Forty years after the RCSW, women continue to challenge this imagery and these problematic associations. Indeed, their actions disrupt dominant depictions and roles, from Monia Mazigh’s political activism, to hijab wearing girls demanding to be able to play soccer and hockey. However, the problem remains that the more limited portrayals are pervasive, and that they lead to some contentious associations, namely that certain immigrant women and their “traditions” may be hampering integration… and even hindering equality. And so, rather than seeking to promote women’s equality, along with greater awareness and acceptance of diversity, these representations are being used to erase difference, underline sameness, and underscore a growing backlash against multiculturalism.

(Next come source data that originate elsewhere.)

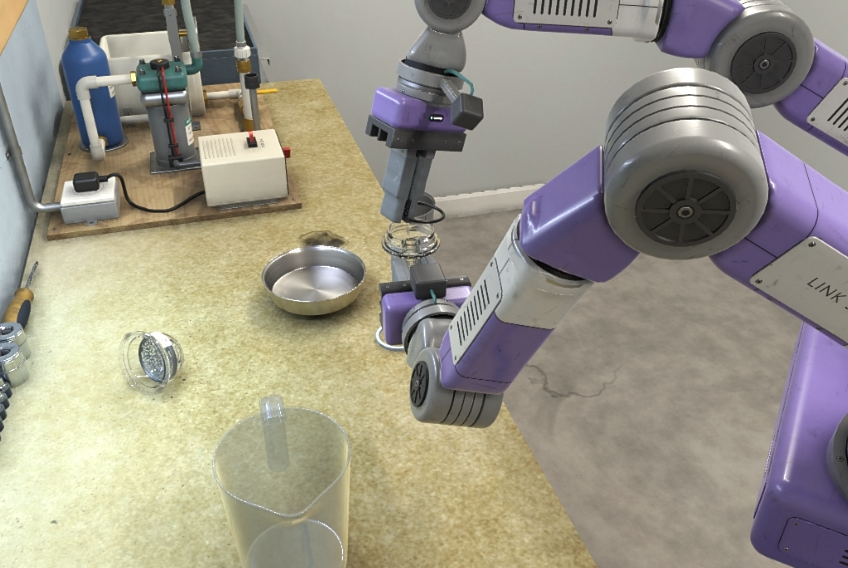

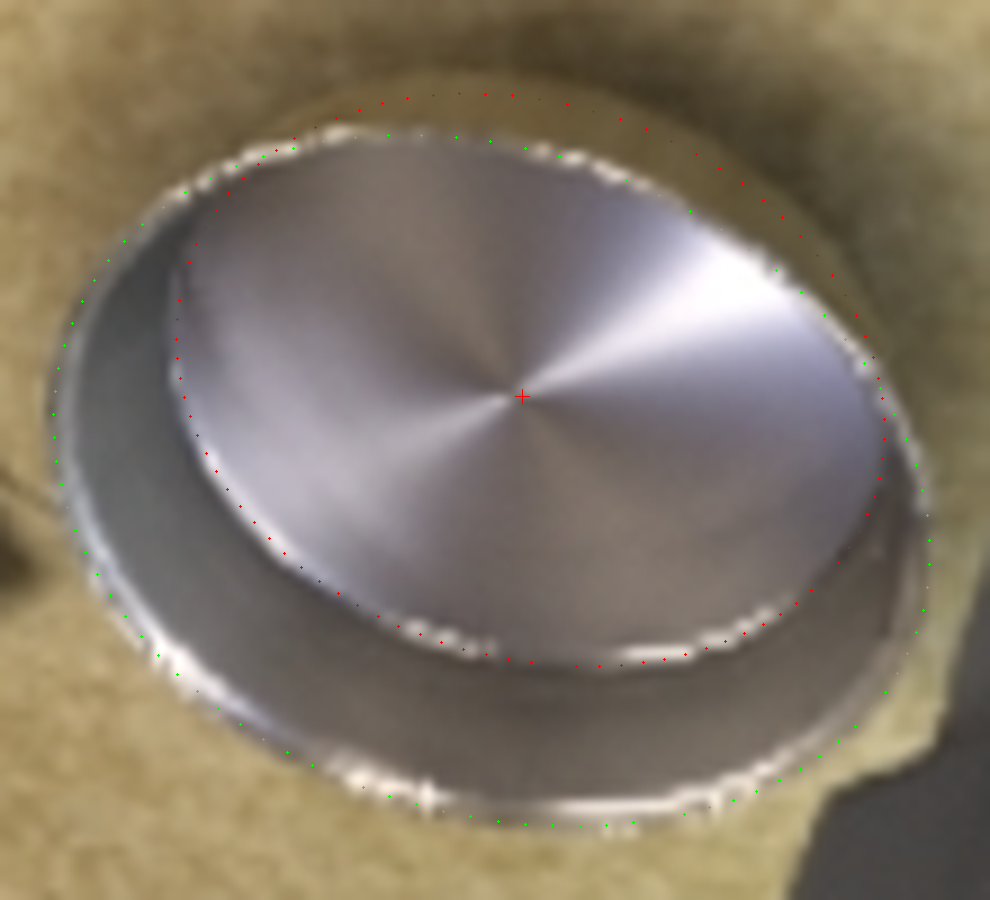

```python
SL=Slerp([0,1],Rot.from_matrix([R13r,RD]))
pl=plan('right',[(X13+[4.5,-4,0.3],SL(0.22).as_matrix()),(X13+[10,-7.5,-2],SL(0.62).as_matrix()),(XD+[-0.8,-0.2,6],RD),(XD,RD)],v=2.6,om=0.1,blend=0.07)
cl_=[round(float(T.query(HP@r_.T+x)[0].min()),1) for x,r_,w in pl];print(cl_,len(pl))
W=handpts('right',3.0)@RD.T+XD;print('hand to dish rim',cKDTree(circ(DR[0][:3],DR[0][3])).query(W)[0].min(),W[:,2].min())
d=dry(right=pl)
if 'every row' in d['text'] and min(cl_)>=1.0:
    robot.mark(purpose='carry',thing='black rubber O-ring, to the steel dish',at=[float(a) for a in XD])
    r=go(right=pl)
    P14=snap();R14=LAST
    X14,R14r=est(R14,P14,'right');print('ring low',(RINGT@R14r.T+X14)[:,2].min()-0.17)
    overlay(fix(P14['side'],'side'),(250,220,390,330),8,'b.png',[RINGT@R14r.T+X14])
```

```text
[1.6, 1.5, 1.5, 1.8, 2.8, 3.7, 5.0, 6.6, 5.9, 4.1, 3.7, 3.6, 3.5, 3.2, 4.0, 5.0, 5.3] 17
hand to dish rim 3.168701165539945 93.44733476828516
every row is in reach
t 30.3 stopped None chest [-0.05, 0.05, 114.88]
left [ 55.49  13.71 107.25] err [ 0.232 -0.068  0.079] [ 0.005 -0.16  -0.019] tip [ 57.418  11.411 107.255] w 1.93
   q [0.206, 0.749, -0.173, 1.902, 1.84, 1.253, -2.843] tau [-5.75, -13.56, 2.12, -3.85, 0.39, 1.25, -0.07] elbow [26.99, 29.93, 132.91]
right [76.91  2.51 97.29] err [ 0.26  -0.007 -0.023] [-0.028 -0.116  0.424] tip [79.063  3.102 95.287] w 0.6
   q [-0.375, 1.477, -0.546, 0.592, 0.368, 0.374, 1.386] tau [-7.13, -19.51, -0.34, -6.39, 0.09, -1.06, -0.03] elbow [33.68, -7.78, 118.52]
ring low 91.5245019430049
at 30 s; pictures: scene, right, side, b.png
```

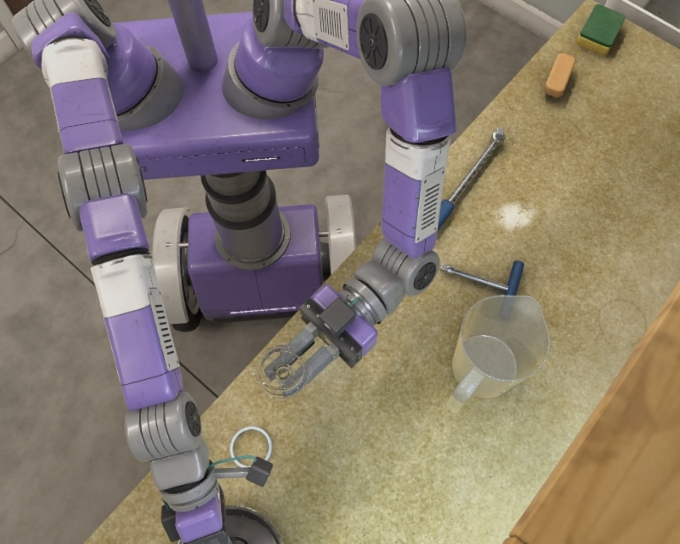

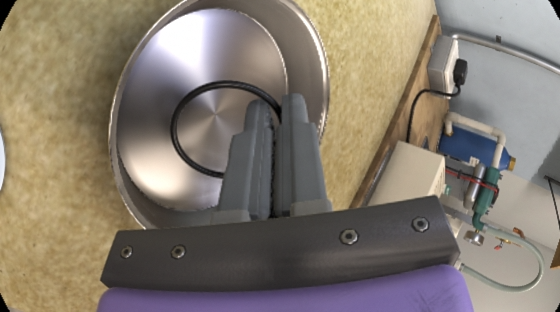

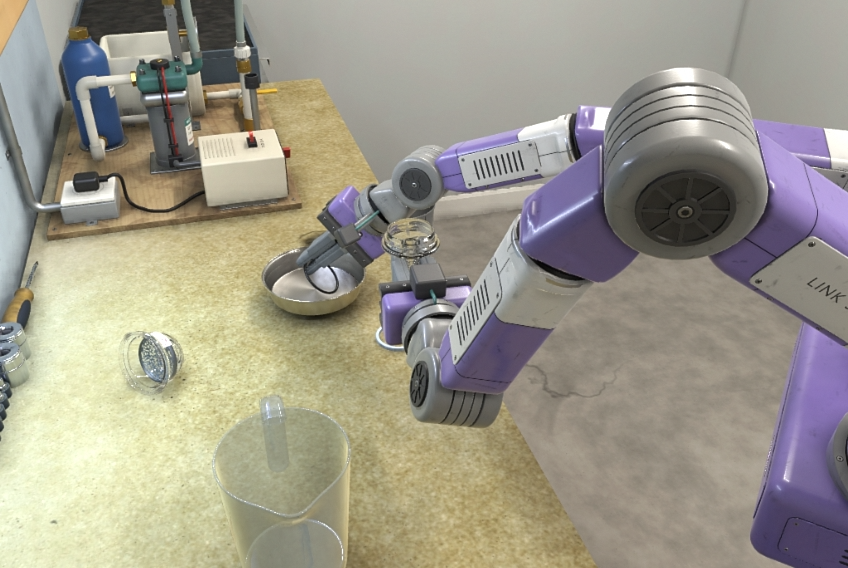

As a result, recent trends around immigration, security, and social cohesion illustrate how and why immigrant women, especially those who are racialized, are “in” Canada, but also very much “on the outs” when it comes to equality, diversity and belonging. Ironically, in my interviews with immigrants, especially immigrant women, they describe their rationale for coming to Canada as being rooted in notions of safety and security, as well as this country’s reputed championing of equality and diversity.
What this suggests to me is that current political developments that serve to diminish equality and diversity actually create more insecurity, and thus pose substantial threats to social cohesion and overall well being. It is, therefore, Canada’s very commitments to equality and diversity that need to be reinvigorated in order to truly foster meaningful and a lasting sense of belonging for women and men, now and into the future.
Alexandra Dobrowolsky is a professor of political science at St. Mary’s University in Halifax, Nova Scotia.